Freed created a Facebook profile, limited to his “friends.” Eventually, he exceeded Facebook’s 5,000-friend limit on profiles and converted his profile to a “page,” which has unlimited “followers.” His page was public, anyone could “follow” it; for the page category, Freed chose “public figure.” Freed was appointed Port Huron’s city manager. He updated his Facebook page to reflect that title.
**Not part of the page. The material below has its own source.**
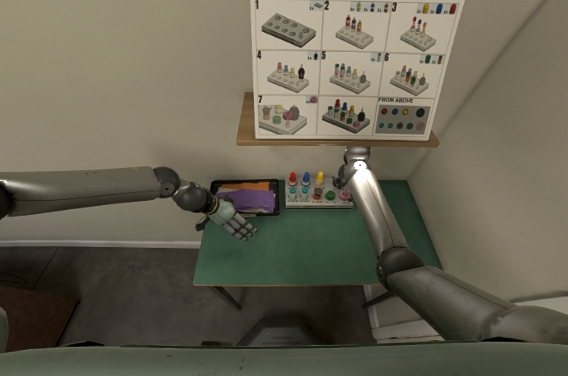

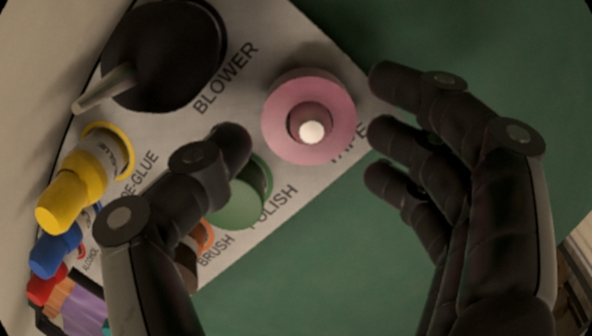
In the “About” section, he described himself as “Daddy ... Husband ... and City Manager, Chief Administrative Officer for the citizens of Port Huron, MI.” Freed listed the Port Huron website as his page’s website, the city’s general email as his page’s contact information, and the City Hall address as his page’s address. Freed shared photos of family events, visits to local community events, and posts about administrative directives he issued as city manager. When the Covid-19 pandemic hit, he posted policies he initiated for Port Huron and news articles on public-health measures and statistics. Lindke responded with criticism. Freed deleted those comments and eventually “blocked” Lindke from the page.

Lindke sued Freed under 42 U.S.C 1983, arguing that Freed violated his First Amendment rights. The Sixth Circuit affirmed summary judgment in favor of Freed. Freed’s Facebook activity was not state action. The page neither derives from the duties of his office nor depends on his state authority.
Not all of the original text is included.